L’Ukraine dispose de plusieurs missiles à longue portée avec lesquels elle peut mener une telle attaque. Tout d’abord, il y a le Tochka-U, un missile soviétique déjà utilisé pour attaquer la base aérienne de Millerovo à Rostov et plusieurs navires de débarquement russes. Selon le Centre d’études stratégiques et internationales (CSIS), l’Ukraine possède 500 missiles Tochka-U, et Globalsecurity affirme qu’elle dispose de 90 lanceurs.
Il est également possible que les États-Unis aient déjà équipé l’Ukraine de missiles ATACMS (Army Tactical Missile System). Ils peuvent être tirés à partir d’un système de missiles HIMARS ou MLRS, dont l’Ukraine possède déjà quelques exemplaires. Mais l’Occident tenait à ce que l’Ukraine n’utilise pas ces missiles pour cibler le territoire russe ; la Crimée étant toutefois considérée comme ukrainienne par les États-Unis. Les ATACMS ont une portée allant jusqu’à 300 kilomètres ; l’ensemble du littoral ukrainien, d’Odessa à Kherson (où se trouve actuellement le front), peut donc être utilisé comme base de tir.

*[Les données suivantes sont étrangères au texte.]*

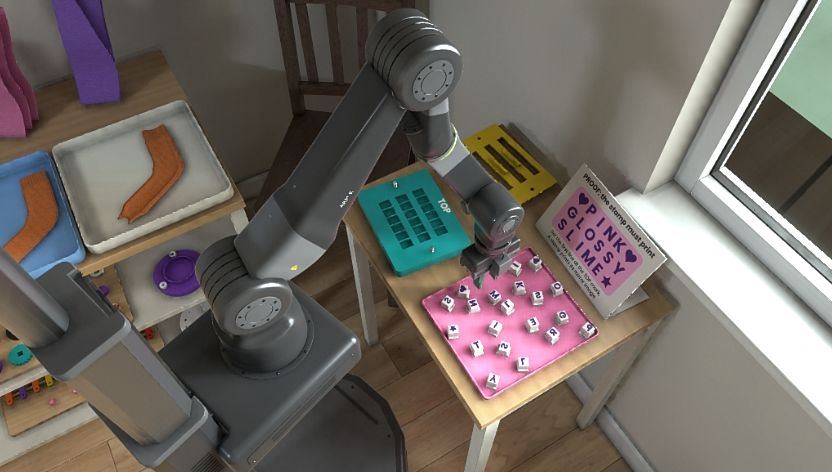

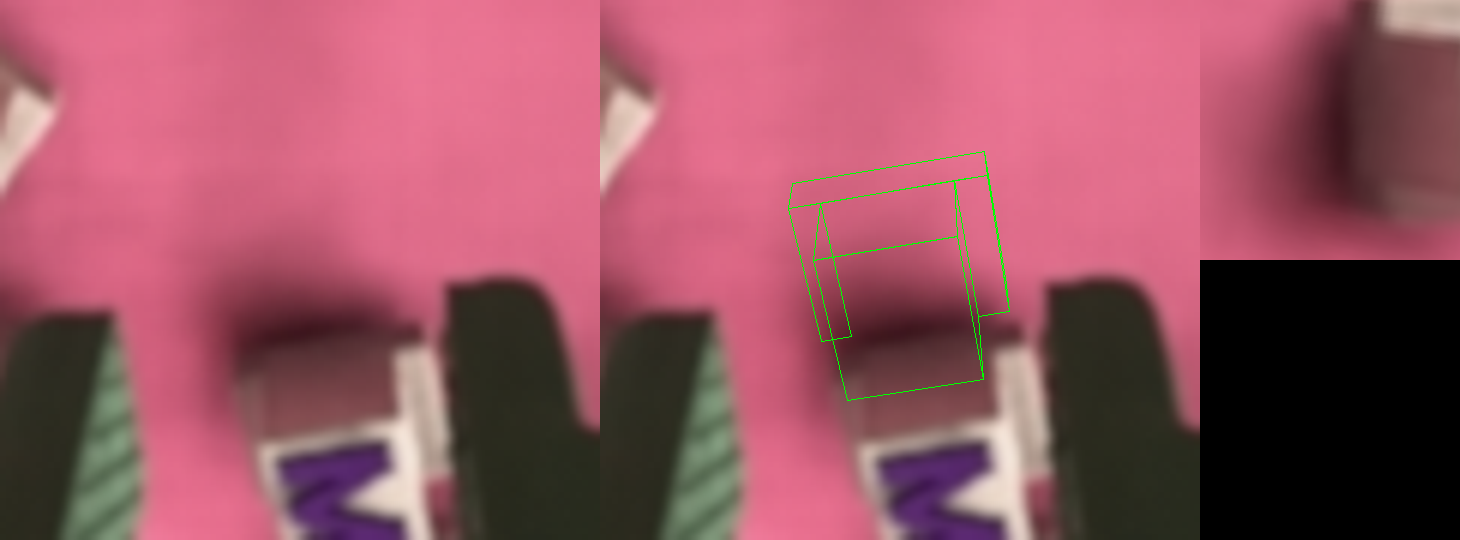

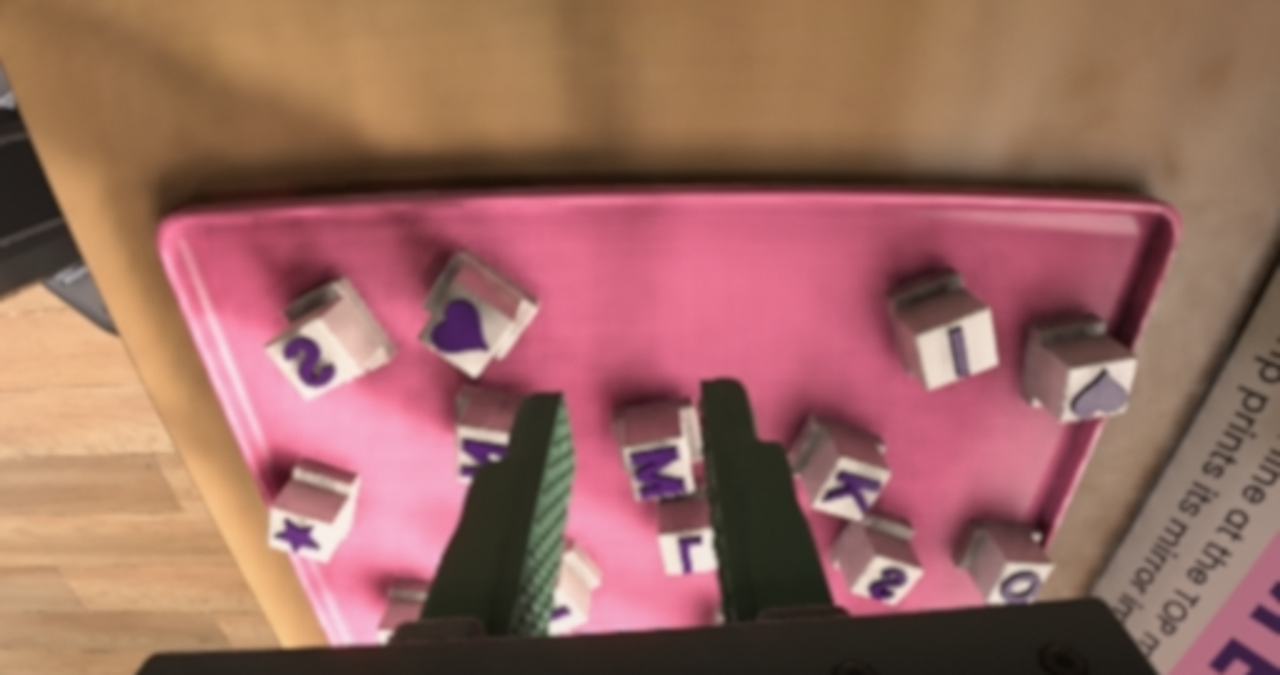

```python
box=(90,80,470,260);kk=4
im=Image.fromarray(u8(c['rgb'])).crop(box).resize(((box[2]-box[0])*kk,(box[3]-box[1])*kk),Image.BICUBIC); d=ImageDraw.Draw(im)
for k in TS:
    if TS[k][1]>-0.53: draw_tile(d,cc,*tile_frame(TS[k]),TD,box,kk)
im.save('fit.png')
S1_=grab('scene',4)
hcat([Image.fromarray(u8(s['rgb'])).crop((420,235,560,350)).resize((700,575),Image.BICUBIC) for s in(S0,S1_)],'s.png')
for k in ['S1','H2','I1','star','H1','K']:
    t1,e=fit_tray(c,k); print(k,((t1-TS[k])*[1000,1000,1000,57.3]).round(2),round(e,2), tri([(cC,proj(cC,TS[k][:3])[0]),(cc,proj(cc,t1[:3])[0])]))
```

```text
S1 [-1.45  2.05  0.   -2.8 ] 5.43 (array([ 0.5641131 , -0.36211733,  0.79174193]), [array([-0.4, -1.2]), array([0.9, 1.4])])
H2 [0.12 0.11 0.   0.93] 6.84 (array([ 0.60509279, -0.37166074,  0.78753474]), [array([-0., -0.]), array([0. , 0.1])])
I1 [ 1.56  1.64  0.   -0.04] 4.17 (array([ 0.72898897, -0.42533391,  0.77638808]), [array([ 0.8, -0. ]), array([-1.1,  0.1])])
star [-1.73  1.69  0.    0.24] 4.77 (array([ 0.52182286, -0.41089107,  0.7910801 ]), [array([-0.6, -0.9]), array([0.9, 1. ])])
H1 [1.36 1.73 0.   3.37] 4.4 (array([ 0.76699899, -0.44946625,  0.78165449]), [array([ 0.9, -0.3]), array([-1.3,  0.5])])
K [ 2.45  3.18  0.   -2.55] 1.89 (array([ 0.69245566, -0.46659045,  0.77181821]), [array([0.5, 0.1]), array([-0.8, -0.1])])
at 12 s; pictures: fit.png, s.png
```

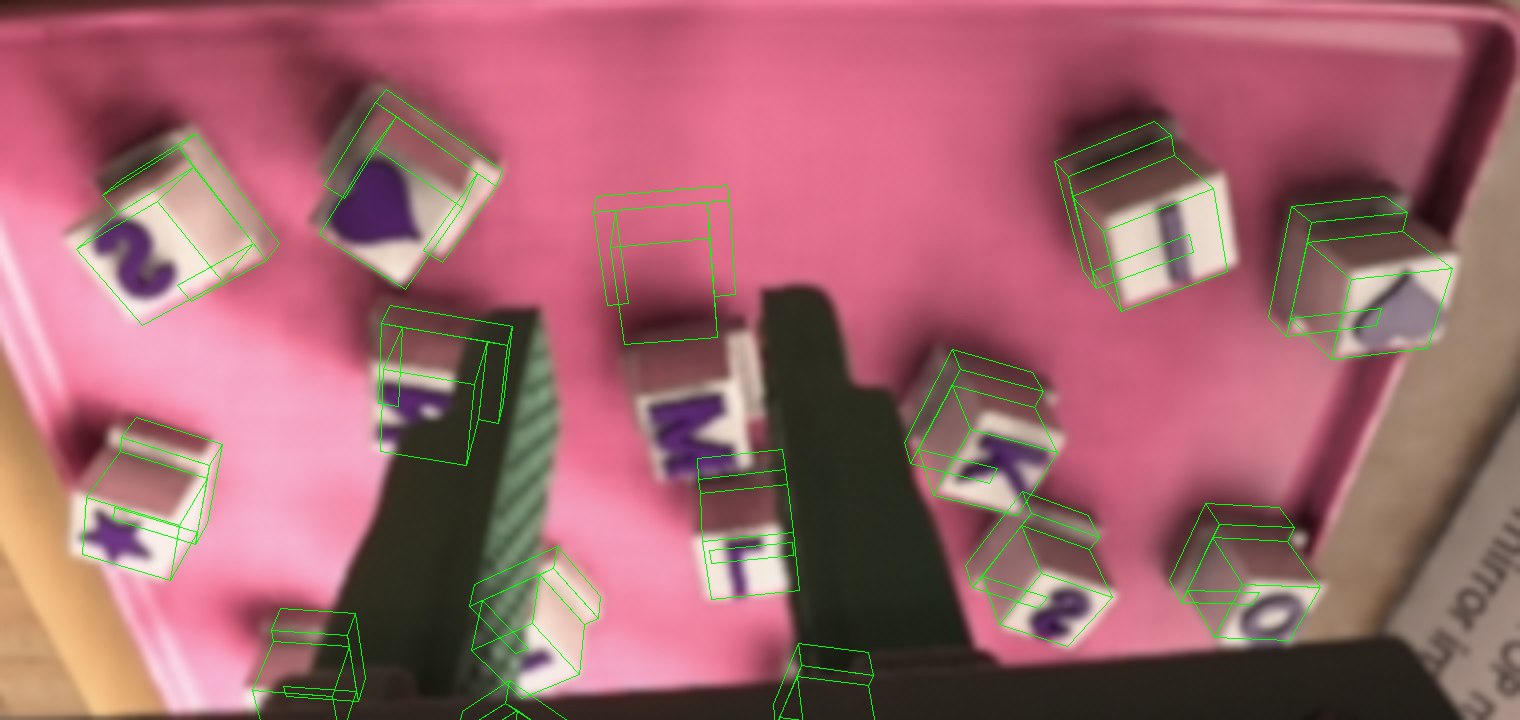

Il y a également une petite chance que l’Ukraine ait déployé des systèmes Sapsan et des missiles Hrim-2. Ce projet est officiellement encore en phase de développement, mais devrait normalement être opérationnel depuis la fin de 2021. Il est donc possible que l’Ukraine ait réussi à garder secrète l’existence de systèmes de missiles et de projectiles opérationnels, afin de les déployer en cas de réelle nécessité, comme l’attaque d’une base aérienne russe. Il a également été suggéré que l’Ukraine a converti les missiles antinavires Neptune pour qu’ils puissent également servir contre des cibles terrestres. Toutefois, il ne s’agit que de spéculations pour l’instant.

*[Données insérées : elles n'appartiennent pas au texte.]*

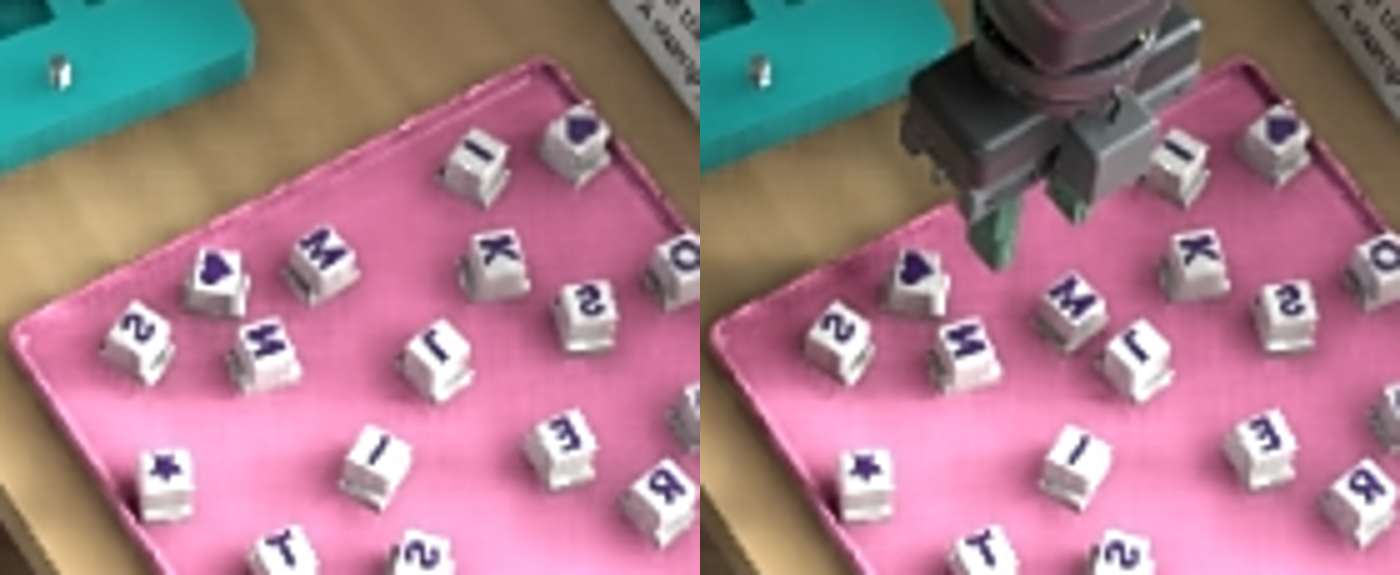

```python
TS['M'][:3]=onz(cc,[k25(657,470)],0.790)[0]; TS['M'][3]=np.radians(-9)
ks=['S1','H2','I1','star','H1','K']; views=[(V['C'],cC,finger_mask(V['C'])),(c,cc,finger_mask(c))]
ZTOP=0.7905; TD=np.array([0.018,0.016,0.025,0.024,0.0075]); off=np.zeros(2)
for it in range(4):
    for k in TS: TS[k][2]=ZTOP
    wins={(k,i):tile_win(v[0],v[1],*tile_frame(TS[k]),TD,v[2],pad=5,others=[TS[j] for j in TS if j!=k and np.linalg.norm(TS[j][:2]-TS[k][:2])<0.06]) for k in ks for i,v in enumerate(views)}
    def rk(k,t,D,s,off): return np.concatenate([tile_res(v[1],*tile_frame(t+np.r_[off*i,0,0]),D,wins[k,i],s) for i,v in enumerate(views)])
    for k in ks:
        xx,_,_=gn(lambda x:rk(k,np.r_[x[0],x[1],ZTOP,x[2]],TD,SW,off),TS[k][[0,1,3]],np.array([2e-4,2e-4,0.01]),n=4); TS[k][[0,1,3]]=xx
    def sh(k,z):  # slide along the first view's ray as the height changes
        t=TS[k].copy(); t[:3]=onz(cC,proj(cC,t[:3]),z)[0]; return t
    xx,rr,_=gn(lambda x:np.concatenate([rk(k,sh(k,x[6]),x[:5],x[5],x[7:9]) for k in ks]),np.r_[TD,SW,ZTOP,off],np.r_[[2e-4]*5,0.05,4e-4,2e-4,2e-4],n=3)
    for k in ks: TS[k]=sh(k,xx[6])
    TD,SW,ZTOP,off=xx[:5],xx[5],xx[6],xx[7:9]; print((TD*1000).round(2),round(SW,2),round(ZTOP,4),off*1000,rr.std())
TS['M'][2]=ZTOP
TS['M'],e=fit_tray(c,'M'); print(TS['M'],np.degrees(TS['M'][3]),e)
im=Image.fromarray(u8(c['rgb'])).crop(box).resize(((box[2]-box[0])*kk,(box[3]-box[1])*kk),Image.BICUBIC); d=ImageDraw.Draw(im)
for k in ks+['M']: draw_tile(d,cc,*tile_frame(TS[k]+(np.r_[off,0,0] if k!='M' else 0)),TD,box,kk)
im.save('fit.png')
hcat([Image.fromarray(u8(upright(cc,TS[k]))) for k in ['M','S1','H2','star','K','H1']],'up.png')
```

L’Ukraine elle-même n’aide pas à clarifier les choses. Le ministère de la Défense a affirmé sur Facebook que son pays n’était pas à l’origine des explosions, mais a mis en garde la Russie contre « les règles de sécurité par rapport aux incendies et l’interdiction de fumer dans les lieux non autorisés ». Par la suite, un officier de haut rang de l’armée ukrainienne a déclaré au New York Times qu’elle était effectivement à l’origine de l’attaque. Mikhail Podolyak, conseiller du président ukrainien Volodymyr Zelensky, a également nié l’attaque, mais a donné un indice subtil : « Ce n’est que le début. La Crimée sera une perle sur la mer Noire, un parc national aux paysages uniques et un lieu de paix. Il n’y a donc pas de place pour une base militaire des terroristes. »
Quelles conséquences après l’attaque ?
Les conséquences réelles de l’attaque ne sont pas encore connues, car on sait peu de choses sur les dégâts eux-mêmes. En tout état de cause, la Russie semble avoir perdu quelques avions de chasse et des munitions dans un premier temps, et il est possible que la base aérienne soit temporairement inutilisable.
L’impact psychologique, cependant, est beaucoup plus important. Des milliers de Russes prenant un bain de soleil ont pu observer les explosions de « leur » base aérienne depuis la plage. Celle-ci s’est rapidement vidée, et la Crimée elle-même est désormais considérée comme trop dangereuse par de nombreux Russes. Toute la journée et toute la soirée, il y avait d’énormes embouteillages pour accéder au pont de Crimée qui relie la péninsule au continent, côté russe.
Dans tous les cas, l’attaque est un coup dur pour la Russie. Non seulement elle perd de précieux avions, mais la position d’autres grandes cibles militaires doit également être reconsidérée. Si les missiles ukrainiens peuvent désormais voler jusqu’à 300 kilomètres, la base navale de Sébastopol sera également en danger. Zaporizhzhya, le pont de Crimée, symbole de la conquête russe de la péninsule, n’est également qu’à 300 kilomètres. Dans tous les cas, l’attaque de la base aérienne de Saki créera beaucoup d’angoisse au Kremlin.